As "The Wolf of Wall Street" plays in movie houses and looks to Oscar glory, so this tale of total greed is now being reflected by the Board of Directors of J.P. Morgan Chase. The pay decision suggests, in effect, that the Board is telling the world:
- Thanks Jamie, like you, we do not care what the public thinks -- hey, we're all making money! - Thanks Jamie for negotiating with the authorities to ensure the fines were not bigger; - Thanks Jamie for boosting our bank share price 22 percent last year; - Thanks Jamie for your laser-like focus on maximizing profits and we accept that this will mean getting in trouble with the law at times and appearing unethical, but we accept this is just part of doing business.

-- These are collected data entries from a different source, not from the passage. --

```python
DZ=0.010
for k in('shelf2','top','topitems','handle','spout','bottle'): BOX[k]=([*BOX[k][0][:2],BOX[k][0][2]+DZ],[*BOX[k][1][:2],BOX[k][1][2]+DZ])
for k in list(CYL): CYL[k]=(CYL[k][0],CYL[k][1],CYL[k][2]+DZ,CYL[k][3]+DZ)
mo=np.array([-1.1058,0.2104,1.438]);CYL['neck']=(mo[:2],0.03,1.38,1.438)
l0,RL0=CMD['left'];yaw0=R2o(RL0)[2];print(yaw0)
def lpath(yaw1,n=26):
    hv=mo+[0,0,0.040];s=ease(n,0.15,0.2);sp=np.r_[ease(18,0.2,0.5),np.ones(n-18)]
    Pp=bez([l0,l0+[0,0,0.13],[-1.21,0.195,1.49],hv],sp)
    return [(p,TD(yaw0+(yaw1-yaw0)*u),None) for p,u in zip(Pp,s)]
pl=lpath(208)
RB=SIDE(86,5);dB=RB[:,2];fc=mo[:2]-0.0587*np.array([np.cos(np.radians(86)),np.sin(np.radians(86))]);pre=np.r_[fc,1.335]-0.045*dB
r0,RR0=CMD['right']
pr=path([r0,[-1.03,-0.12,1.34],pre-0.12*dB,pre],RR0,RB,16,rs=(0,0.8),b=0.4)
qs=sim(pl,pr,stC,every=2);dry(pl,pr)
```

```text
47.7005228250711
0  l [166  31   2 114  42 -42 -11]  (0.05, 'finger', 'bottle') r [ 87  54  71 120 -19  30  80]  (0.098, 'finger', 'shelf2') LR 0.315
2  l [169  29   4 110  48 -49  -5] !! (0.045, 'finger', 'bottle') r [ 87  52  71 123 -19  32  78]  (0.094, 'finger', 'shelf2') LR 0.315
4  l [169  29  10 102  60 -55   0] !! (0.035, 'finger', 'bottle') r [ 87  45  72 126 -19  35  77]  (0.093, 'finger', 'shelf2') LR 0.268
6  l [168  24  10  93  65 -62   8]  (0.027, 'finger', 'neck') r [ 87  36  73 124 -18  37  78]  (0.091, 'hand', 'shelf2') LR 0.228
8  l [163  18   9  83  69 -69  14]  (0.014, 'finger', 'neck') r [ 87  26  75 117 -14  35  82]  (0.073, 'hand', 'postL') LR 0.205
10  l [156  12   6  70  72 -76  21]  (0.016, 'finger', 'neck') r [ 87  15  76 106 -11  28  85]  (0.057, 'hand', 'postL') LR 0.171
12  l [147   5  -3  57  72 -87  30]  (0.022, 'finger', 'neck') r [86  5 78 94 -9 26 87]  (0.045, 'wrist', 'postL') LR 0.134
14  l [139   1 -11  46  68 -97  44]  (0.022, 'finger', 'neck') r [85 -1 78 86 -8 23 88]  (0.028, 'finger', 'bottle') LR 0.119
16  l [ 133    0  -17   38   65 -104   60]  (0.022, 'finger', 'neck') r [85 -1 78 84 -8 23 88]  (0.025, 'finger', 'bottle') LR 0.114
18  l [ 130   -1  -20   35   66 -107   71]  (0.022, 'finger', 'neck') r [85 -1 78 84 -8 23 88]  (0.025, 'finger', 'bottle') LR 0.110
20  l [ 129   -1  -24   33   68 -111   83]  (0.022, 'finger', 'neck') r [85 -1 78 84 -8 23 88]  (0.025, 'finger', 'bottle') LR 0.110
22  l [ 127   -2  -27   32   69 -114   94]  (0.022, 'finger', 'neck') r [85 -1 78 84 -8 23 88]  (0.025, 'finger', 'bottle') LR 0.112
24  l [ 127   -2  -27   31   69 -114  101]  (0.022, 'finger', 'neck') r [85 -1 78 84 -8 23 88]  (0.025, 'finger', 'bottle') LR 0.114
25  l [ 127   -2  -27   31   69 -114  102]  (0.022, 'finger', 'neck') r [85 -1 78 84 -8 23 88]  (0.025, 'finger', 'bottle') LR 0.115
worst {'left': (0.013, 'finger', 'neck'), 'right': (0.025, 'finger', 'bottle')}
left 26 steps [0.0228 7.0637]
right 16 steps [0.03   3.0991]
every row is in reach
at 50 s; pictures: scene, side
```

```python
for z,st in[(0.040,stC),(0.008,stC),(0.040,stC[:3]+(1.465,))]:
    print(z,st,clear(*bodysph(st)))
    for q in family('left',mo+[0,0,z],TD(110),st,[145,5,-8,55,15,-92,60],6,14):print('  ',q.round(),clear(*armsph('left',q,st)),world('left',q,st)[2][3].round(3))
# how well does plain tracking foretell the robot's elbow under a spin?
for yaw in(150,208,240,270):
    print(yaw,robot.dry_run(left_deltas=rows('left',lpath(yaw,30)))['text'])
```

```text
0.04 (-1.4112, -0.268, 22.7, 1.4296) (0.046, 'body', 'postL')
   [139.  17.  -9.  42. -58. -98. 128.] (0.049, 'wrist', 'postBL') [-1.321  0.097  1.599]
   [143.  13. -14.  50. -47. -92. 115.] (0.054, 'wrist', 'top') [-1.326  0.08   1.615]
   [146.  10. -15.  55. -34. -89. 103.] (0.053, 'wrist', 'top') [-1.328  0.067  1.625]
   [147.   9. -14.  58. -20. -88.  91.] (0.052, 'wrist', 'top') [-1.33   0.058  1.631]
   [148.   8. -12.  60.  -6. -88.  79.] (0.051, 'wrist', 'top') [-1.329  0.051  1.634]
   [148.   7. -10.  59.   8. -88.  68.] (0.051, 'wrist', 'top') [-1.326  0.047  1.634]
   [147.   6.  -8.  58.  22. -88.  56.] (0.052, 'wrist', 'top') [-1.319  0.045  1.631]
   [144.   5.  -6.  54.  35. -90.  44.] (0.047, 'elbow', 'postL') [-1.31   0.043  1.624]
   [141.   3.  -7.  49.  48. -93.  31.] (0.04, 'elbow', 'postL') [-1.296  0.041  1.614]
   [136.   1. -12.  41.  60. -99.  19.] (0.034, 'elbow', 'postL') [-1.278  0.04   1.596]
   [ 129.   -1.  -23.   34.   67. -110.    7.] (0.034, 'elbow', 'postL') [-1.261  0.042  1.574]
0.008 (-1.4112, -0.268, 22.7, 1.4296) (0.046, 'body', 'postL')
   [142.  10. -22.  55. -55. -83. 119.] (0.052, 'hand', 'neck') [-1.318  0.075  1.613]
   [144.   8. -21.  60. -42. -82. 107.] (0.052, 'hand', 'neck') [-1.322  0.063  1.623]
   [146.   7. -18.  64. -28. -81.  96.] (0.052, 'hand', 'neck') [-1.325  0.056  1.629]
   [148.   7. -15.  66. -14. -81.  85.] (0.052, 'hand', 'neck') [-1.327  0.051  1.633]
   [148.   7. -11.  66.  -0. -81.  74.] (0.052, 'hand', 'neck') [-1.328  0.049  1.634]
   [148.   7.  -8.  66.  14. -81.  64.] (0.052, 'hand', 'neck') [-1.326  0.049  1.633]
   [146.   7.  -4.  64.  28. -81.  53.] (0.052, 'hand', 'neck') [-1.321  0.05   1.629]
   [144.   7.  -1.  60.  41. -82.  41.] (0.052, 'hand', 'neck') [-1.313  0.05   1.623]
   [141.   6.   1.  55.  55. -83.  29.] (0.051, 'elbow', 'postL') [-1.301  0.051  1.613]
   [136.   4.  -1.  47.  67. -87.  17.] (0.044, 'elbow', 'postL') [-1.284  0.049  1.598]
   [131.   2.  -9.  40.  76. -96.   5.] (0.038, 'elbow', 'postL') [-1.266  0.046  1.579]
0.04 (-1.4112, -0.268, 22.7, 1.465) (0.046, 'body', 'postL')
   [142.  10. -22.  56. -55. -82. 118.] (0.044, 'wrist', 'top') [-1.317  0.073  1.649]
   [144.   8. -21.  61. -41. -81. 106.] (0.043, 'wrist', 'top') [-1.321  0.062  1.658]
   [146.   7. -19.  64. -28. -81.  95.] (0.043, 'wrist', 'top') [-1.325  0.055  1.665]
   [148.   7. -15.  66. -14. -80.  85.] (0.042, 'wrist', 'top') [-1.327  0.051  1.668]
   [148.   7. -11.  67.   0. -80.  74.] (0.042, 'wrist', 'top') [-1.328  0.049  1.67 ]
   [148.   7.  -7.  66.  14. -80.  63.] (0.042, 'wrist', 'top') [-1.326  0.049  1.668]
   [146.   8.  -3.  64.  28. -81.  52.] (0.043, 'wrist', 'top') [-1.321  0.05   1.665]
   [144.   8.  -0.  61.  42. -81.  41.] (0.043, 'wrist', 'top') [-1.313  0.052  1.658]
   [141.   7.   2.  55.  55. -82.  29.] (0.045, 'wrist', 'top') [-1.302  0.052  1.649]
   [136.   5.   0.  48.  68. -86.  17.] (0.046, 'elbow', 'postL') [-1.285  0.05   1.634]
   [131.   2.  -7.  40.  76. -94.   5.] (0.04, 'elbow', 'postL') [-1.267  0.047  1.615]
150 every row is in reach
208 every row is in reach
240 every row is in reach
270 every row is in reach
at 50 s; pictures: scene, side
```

The fines covered a range of civil actions brought against the bank by the U.S. Department of Justice and other U.S. regulatory agencies, from misleading investors over huge trading losses, to malpractice related to vast sub-prime mortgage deals.
The U.S. Department of Justice may now, finally, start to consider whether its willingness to only bring civil charges, rather than criminal ones, against top banks and bankers is effective. Are these big fines really serving as punishments that change behavior?
Today's action suggests the answer is a resounding NO.
If Wall Street is deaf to the big fines, then do not expect it to listen to the criticisms and the protests that inevitably will be all over the liberal political media in coming days, replete with tough talk from prominent politicians.
And, as a footnote, perhaps this event will have a modest impact across the Atlantic in suggesting to regulatory authorities there that fines alone are meaningless gestures. In the U.K., the authorities are starting very, very slowly to prosecute major banks. It is doing so with enormous trepidation -- the latest action involved the British subsidiary of South Africa's largest bank, Standard Bank, which has been fined just about $12 million (yes, less even than just Dimon's pay) by the Financial Conduct Authority for lax anti-money laundering controls.
If U.S. actions by banks are any indicator, then Standard Bank's board of directors will not even notice the tiny fine. Indeed, they probably will give the CEO a pay rise as well!